3 – Mali – Adoption de la résolution 2364 du conseil de sécurité des Nations unies renouvelant le mandat de la MINUSMA (29 juin 2017)

La France se félicite de l’adoption, hier, à l’unanimité, de la résolution 2364 du Conseil de sécurité des Nations unies, qui renouvelle le mandat de la mission multidimensionnelle intégrée des Nations unies pour la stabilisation au Mali (MINUSMA).

Cette résolution confirme le mandat robuste que le Conseil de sécurité a confié à la MINUSMA, en soutien du processus de paix. Elle renforce le soutien des Casques bleus au redéploiement des forces de défense et de sécurité maliennes ainsi que la coopération entre les Casques bleus, la nouvelle Force conjointe du G5-Sahel et les forces françaises.

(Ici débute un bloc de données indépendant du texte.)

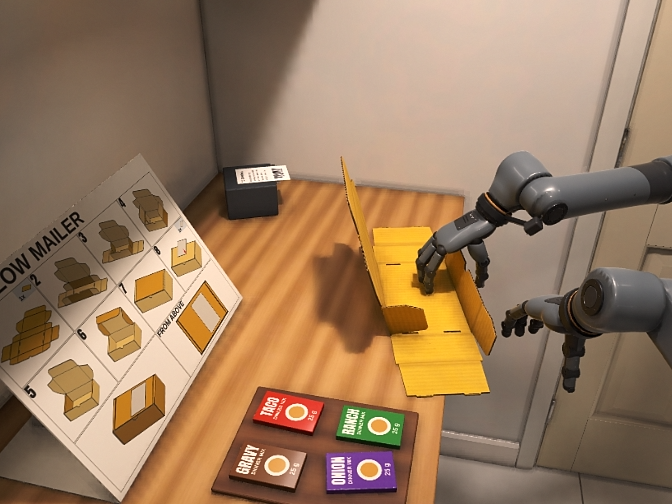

La France réaffirme son plein soutien à l’action de la MINUSMA en faveur de la paix et de la stabilisation du Mali et appelle tous les acteurs maliens à accélérer la mise en œuvre de l’accord de paix.

[…]

8 – Libye

Q – Pour Paris, le général Haftar fait partie de la solution. De nombreuses sources indépendantes font cependant état du caractère incontrôlable du général et de son ambition de contrôler la Libye. Pensez-vous pouvoir lui imposer la tutelle d’une autorité civile dans le cadre d’une solution politique ?

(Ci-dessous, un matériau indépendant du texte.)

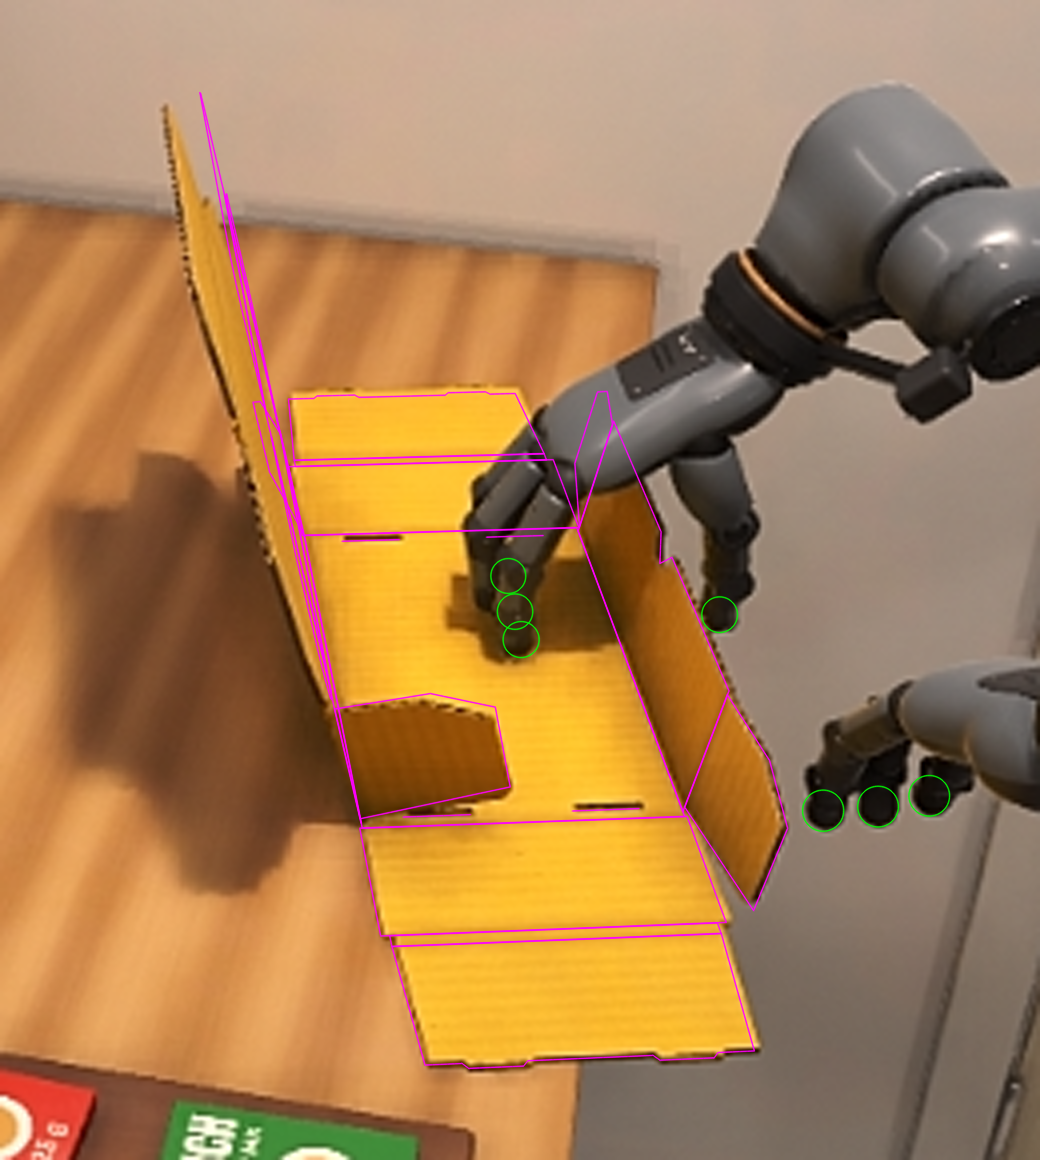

R – La France œuvre prioritairement à la relance du processus politique pour parvenir à une solution inclusive sur la base de l’accord de Skhirat.

La France a salué la rencontre entre le Premier ministre Fayyez Sarraj et le général Khalifa Hafter le 2 mai dernier, qui a constitué une première étape positive.

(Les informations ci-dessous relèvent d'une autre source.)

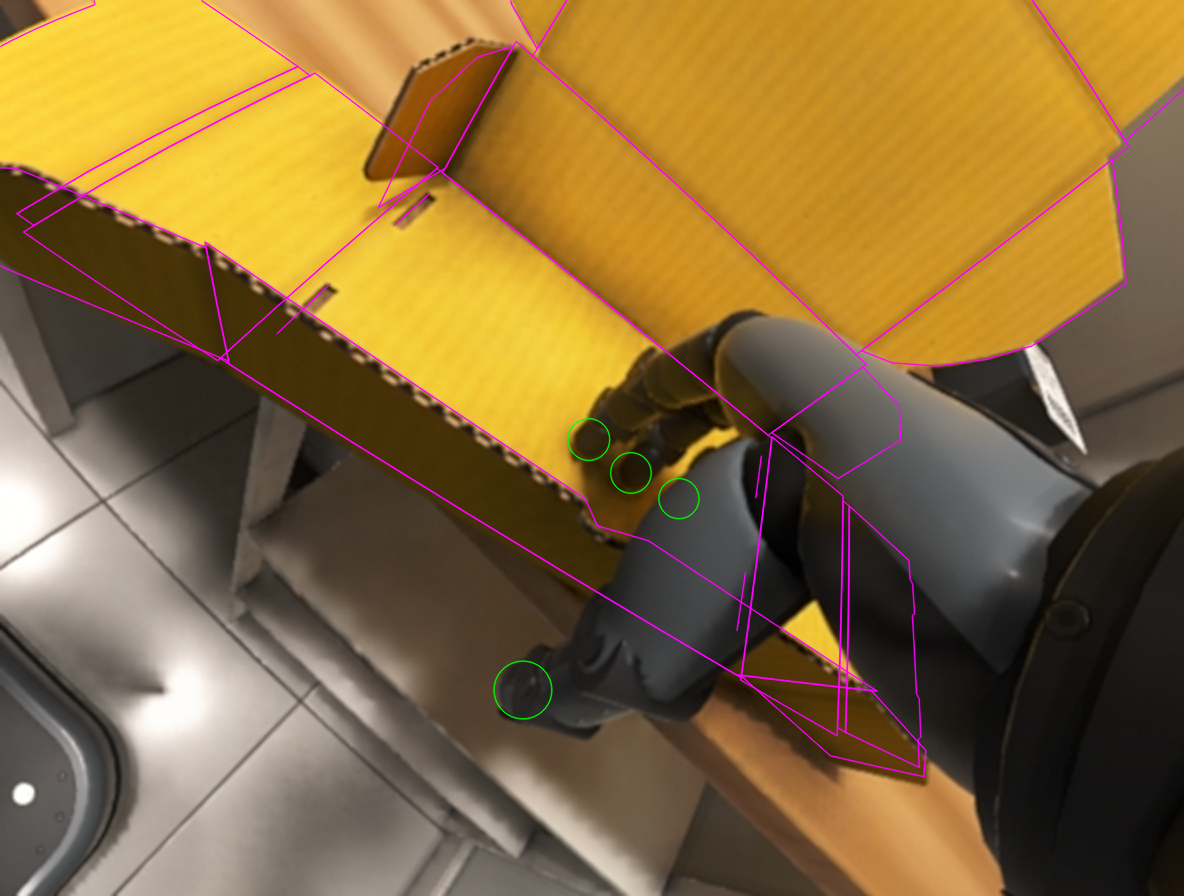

La France soutient pleinement le nouveau représentant spécial du Secrétaire général des Nations unies, M. Ghassan Salamé, qui prendra prochainement ses fonctions, dans ses efforts pour promouvoir le dialogue entre les parties libyennes, y compris pour construire une armée libyenne unifiée sous l’autorité civile, capable de contrôler son territoire et de lutter contre le terrorisme et les trafics en tous genres.

9 – Egypte

Q – Est-ce que Paris souhaite inclure les droits de l’Homme en Egypte dans l’agenda du prochain conseil d’association UE-Egypte ?

R – L’Egypte est un partenaire important pour la France et l’Union européenne. Nous partageons avec ce pays une relation de confiance.

A ce titre, comme l’a dit le ministre à plusieurs reprises, il aborde la question des droits de l’Homme avec tous ses interlocuteurs de façon concrète et opérationnelle.

[…]

11 – Maroc

Q – Au Maroc, la contestation dans le nord dure depuis maintenant 8 mois et des affrontements violents se multiplient. Des élus de la province d’Al-Hoceïmai ont dénoncé « l’approche sécuritaire » de l’Etat et la « répression ». Le président de la République avait indiqué lors de son voyage au Maroc « ne pas avoir lieu de craindre une volonté de répression », est-ce toujours le cas ?

R – Le président de la République a eu l’occasion de s’exprimer sur cette situation complexe, à laquelle la France est attentive.

12 – Rwanda

Q – Est-il exact que la présidence de la République a ordonné en 1994, pendant l’opération Turquoise, de réarmer les responsables des massacres de Tutsis au Rwanda ? Les autorités françaises savaient-elles en juin 1994 que 1,3 million de dollars débloqués par la BNP à la demande de la banque centrale française allaient servir à acheter des armes pour le gouvernement rwandais, malgré l’embargo décrété par l’Onu (ce qui est l’objet d’une plainte de trois ONG) ?

R – Nous n’avons aucun commentaire sur ces allégations.

13 – Tchad

Q – Dans une interview accordée à la presse française, le président tchadien Idriss Déby a accusé la France de l’avoir contraint à changer la constitution du Tchad et faire sauter le verrou de limitation des mandats pour se maintenir au pouvoir. Quelle est votre réaction?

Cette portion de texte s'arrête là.